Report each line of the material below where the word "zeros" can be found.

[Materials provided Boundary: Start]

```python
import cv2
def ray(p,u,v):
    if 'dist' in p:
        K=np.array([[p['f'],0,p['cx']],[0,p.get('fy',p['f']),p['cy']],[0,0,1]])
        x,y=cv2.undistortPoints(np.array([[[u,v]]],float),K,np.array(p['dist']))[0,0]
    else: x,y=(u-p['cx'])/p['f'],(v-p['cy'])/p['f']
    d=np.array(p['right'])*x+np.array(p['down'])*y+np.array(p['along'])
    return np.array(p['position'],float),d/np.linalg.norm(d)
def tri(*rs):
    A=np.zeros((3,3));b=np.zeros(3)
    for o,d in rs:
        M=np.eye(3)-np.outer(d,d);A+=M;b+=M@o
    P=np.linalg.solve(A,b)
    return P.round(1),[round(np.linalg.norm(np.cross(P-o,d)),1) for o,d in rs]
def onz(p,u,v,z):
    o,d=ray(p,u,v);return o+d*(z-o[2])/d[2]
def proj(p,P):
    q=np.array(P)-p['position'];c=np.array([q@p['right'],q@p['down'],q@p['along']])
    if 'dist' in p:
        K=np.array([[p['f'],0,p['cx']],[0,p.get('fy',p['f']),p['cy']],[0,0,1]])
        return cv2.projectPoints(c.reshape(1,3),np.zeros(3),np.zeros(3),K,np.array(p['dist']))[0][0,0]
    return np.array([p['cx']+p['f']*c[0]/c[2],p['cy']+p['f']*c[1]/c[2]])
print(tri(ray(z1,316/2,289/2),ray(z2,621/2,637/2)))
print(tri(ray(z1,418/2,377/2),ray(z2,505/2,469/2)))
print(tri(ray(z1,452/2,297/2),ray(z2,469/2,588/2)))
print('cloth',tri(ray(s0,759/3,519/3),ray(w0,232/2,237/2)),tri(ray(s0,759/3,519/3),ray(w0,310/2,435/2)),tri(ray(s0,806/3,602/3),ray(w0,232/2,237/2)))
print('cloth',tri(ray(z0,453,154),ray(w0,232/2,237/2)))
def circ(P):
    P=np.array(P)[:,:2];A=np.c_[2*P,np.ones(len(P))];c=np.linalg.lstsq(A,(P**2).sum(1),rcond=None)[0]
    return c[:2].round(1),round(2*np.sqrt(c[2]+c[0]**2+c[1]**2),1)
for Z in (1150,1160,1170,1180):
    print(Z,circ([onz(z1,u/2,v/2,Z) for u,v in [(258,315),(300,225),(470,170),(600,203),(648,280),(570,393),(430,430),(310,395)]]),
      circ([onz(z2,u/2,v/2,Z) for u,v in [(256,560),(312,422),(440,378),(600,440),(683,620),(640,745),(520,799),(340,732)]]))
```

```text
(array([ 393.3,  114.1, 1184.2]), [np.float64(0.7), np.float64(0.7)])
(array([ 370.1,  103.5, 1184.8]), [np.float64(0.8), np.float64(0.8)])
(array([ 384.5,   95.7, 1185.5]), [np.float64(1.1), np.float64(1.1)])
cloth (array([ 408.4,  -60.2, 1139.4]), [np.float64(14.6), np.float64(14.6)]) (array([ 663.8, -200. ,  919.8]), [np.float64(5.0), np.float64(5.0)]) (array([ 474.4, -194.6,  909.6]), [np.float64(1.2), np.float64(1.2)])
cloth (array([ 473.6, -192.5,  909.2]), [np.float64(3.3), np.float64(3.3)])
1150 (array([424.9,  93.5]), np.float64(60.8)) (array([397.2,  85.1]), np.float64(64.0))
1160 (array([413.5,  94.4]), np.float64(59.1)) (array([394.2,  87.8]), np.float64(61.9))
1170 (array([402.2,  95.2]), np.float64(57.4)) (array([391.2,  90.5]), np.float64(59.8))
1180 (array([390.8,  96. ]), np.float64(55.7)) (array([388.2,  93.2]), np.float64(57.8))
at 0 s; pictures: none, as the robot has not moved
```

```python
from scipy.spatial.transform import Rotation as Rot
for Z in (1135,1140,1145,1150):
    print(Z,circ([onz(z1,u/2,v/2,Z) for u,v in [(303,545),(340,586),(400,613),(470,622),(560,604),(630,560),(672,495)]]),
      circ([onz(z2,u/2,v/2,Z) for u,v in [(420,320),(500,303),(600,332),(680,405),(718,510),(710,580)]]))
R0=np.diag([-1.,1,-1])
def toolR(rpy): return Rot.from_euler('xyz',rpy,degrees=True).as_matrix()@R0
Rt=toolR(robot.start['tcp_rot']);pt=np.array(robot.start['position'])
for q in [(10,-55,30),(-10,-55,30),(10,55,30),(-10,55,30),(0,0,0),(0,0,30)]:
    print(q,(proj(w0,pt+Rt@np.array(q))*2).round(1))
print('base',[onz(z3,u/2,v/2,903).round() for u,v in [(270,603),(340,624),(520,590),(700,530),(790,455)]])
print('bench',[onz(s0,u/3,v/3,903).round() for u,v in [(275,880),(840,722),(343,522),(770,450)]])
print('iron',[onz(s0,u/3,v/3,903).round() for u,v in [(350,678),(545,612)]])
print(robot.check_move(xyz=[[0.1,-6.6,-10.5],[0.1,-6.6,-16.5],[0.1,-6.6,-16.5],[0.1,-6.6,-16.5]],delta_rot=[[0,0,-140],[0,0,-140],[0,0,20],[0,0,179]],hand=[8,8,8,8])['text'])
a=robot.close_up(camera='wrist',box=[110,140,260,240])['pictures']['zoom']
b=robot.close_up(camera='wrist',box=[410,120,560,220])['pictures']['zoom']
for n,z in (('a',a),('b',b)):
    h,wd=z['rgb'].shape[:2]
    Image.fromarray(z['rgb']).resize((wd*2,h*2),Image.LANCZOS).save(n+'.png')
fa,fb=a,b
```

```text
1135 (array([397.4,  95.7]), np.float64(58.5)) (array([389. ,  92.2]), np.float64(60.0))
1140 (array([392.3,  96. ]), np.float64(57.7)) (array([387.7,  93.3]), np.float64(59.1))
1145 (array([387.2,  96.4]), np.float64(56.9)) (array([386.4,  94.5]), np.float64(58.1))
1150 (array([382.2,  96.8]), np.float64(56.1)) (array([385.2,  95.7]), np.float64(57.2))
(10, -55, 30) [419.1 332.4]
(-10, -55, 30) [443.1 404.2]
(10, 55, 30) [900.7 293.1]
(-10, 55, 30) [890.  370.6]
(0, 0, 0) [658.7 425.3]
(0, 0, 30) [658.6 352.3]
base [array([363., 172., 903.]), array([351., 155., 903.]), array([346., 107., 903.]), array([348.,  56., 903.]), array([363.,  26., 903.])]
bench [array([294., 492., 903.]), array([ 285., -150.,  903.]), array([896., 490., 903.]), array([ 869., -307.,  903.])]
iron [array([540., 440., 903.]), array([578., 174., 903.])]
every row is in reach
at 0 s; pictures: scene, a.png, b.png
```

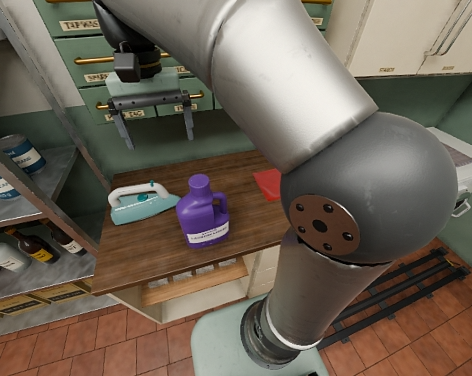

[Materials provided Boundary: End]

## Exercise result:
    A=np.zeros((3,3));b=np.zeros(3)
        return cv2.projectPoints(c.reshape(1,3),np.zeros(3),np.zeros(3),K,np.array(p['dist']))[0][0,0]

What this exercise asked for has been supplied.